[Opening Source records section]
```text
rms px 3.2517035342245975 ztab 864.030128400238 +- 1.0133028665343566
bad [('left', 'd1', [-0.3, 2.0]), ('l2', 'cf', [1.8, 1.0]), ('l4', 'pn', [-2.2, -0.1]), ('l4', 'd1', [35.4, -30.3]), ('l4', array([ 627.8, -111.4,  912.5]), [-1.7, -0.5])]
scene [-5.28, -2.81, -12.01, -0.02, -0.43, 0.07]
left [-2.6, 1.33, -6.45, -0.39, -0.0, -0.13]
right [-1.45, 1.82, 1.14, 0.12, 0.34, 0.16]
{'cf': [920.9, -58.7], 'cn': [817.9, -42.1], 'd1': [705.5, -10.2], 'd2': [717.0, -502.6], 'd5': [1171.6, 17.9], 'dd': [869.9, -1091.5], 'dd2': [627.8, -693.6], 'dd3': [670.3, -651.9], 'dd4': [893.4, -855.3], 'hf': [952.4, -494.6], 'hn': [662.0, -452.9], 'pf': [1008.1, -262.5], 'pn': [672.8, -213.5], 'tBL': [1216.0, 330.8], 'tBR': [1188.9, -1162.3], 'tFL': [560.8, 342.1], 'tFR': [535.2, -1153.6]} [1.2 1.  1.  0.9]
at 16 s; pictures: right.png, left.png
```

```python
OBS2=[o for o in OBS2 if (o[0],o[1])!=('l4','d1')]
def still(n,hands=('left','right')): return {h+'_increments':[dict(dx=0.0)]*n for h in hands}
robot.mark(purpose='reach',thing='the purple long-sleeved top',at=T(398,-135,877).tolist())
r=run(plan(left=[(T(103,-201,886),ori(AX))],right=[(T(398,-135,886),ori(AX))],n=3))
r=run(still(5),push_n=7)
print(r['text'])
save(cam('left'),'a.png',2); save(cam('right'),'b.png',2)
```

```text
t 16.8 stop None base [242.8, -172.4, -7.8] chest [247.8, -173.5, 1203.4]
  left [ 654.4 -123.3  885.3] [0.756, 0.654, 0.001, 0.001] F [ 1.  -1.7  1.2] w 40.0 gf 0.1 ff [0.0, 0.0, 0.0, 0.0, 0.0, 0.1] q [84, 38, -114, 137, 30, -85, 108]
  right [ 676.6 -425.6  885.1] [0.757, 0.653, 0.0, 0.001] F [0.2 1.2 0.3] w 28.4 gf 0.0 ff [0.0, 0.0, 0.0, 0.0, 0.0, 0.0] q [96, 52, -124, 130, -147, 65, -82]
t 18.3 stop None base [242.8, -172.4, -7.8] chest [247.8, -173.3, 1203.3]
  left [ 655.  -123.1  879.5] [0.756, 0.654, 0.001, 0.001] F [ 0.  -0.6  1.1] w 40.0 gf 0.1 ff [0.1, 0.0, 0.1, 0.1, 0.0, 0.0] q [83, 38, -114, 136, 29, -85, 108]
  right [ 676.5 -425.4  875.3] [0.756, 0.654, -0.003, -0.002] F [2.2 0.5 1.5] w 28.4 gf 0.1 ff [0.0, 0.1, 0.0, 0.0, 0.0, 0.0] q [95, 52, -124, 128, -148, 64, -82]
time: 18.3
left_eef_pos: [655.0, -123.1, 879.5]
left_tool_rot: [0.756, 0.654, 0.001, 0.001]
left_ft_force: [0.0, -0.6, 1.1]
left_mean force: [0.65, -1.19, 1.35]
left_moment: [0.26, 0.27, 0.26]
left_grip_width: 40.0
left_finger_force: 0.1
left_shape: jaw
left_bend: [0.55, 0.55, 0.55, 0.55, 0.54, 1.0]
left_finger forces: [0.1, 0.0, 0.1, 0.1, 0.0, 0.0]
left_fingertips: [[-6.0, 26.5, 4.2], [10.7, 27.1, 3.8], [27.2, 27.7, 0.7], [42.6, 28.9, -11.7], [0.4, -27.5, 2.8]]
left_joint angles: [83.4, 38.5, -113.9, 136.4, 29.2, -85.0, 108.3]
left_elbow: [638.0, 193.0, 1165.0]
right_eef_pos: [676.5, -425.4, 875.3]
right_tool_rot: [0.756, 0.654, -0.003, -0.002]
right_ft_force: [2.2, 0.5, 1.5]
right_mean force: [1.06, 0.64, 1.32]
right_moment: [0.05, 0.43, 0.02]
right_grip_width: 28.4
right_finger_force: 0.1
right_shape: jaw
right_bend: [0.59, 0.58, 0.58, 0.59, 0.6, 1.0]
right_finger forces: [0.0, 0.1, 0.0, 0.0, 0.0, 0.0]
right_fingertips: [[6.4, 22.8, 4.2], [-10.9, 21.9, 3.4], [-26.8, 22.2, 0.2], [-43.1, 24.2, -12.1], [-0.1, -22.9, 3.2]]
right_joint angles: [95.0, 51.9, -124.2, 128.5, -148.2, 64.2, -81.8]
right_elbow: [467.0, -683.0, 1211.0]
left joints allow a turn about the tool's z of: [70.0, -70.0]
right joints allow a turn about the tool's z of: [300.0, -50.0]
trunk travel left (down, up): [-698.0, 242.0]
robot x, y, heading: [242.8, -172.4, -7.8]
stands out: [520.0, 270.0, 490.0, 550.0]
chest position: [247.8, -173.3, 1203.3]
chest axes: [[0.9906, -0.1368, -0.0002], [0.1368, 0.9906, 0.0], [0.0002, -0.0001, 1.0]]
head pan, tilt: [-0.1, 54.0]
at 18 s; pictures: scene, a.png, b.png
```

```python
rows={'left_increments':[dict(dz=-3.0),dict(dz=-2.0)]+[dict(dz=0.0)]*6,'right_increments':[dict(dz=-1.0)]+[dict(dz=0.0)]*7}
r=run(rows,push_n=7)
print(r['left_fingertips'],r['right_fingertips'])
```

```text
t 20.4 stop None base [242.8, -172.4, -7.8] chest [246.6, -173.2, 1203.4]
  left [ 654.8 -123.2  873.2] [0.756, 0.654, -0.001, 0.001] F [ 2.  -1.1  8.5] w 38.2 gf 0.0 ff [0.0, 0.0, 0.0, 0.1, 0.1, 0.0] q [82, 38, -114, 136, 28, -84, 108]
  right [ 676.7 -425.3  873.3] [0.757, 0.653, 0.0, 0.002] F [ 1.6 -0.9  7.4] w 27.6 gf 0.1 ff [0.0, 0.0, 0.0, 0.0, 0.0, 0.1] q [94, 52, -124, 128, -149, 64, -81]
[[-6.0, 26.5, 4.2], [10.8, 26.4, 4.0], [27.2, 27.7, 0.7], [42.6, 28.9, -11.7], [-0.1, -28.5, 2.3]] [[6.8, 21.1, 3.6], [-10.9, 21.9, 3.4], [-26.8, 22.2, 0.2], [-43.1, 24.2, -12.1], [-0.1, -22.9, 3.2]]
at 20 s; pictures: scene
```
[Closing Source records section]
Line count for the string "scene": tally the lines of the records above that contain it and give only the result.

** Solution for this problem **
3